Gapchenko N D, Minkin S E, Kharlap G V, Zhekin V A, Miroliubov S G
Biull Vsesoiuznogo Kardiol Nauchn Tsentra AMN SSSR. 1989;12(2):10-5.
A study of possibilities of different ultrasound (US) methods in the estimation of renal blood flow was made in 35 patients with angiographically documented renal artery stenosis. The validity of data obtained with US B-scanning and Doppler technique was estimated by comparison with direct artery diameter and US blood flow measurements made intraoperatively during reconstructive renal artery surgery in 25 patients. It was shown that US Doppler spectral characteristics obtained noninvasively before surgery and intraoperatively were identical. Posterior-lateral approach is optimal for Doppler examination.
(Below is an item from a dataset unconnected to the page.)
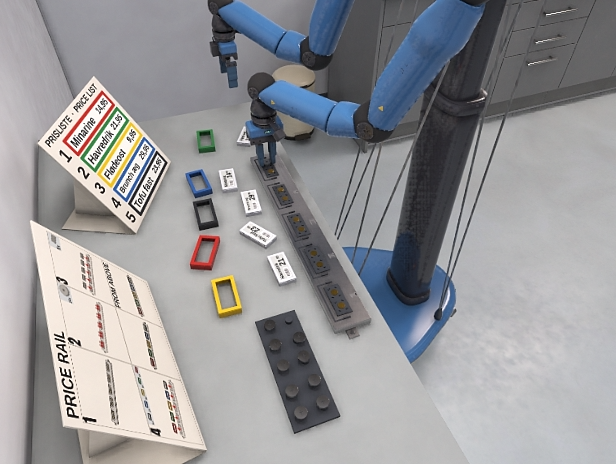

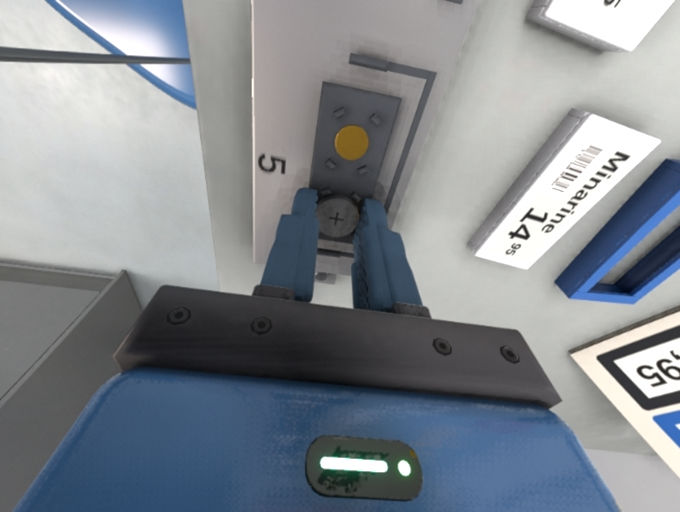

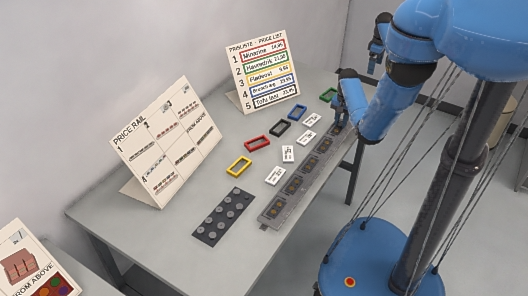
Differences between Doppler spectrum in the presence and absence of renal artery stenosis (RAS) were revealed. Among the RAS sensitive spectrum waveform characteristics were end-diastolic to peak systolic velocity ratios, pulsatility index, resistance parameter.
对35例经血管造影证实有肾动脉狭窄的患者进行了不同超声(US)方法评估肾血流可能性的研究。通过与25例接受肾动脉重建手术患者术中直接测量的动脉直径和超声血流测量结果进行比较,评估了B超扫描和多普勒技术所获数据的有效性。结果显示,术前和术中通过无创获得的超声多普勒频谱特征是相同的。后侧入路是多普勒检查的最佳途径。揭示了存在和不存在肾动脉狭窄(RAS)时多普勒频谱之间的差异。在RAS敏感的频谱波形特征中,有舒张末期与收缩期峰值速度比、搏动指数、阻力参数。